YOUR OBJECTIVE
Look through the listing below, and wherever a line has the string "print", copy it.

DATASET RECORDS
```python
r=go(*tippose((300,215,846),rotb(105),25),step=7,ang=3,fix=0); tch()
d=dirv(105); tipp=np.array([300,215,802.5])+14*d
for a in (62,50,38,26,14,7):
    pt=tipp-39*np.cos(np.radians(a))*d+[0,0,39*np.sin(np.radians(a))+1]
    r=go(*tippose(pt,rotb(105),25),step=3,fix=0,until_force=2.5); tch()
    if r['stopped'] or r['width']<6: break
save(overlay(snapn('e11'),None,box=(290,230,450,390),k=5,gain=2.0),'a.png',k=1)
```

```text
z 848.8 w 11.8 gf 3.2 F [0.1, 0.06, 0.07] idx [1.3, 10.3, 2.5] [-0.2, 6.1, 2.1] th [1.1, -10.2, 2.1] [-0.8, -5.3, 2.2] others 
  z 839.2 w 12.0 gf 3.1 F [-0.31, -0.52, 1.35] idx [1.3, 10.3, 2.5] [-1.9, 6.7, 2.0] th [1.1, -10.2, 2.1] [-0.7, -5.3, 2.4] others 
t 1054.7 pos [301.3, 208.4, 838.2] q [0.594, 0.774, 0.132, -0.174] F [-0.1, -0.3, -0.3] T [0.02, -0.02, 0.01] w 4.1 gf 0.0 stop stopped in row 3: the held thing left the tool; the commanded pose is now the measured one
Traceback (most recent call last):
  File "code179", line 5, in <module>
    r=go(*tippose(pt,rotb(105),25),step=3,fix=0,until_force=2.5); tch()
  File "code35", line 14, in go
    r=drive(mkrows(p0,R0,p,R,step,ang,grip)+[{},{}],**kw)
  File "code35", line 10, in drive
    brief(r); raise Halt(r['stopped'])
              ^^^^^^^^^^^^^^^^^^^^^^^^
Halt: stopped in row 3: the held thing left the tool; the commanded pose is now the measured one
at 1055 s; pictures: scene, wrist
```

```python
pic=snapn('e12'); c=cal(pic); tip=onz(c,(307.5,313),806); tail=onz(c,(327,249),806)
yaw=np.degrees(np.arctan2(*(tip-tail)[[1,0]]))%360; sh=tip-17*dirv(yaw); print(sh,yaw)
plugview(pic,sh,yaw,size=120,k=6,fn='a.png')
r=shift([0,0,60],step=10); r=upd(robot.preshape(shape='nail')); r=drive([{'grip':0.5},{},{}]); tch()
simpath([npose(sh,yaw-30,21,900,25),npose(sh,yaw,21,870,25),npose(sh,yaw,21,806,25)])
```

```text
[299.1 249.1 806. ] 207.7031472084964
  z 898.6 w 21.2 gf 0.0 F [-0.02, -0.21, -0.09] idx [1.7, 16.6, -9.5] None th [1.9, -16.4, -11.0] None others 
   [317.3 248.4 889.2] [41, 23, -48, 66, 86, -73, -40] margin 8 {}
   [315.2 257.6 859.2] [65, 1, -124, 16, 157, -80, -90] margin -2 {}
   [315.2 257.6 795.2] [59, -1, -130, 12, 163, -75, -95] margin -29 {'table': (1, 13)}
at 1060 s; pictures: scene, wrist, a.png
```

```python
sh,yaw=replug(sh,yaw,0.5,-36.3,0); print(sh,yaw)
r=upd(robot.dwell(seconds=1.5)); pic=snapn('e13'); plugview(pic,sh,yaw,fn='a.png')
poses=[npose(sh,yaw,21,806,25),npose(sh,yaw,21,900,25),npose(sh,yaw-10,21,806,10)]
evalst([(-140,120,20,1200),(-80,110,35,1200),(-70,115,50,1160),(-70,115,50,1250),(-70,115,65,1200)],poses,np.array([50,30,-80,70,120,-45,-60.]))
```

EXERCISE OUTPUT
yaw=np.degrees(np.arctan2(*(tip-tail)[[1,0]]))%360; sh=tip-17*dirv(yaw); print(sh,yaw)
sh,yaw=replug(sh,yaw,0.5,-36.3,0); print(sh,yaw)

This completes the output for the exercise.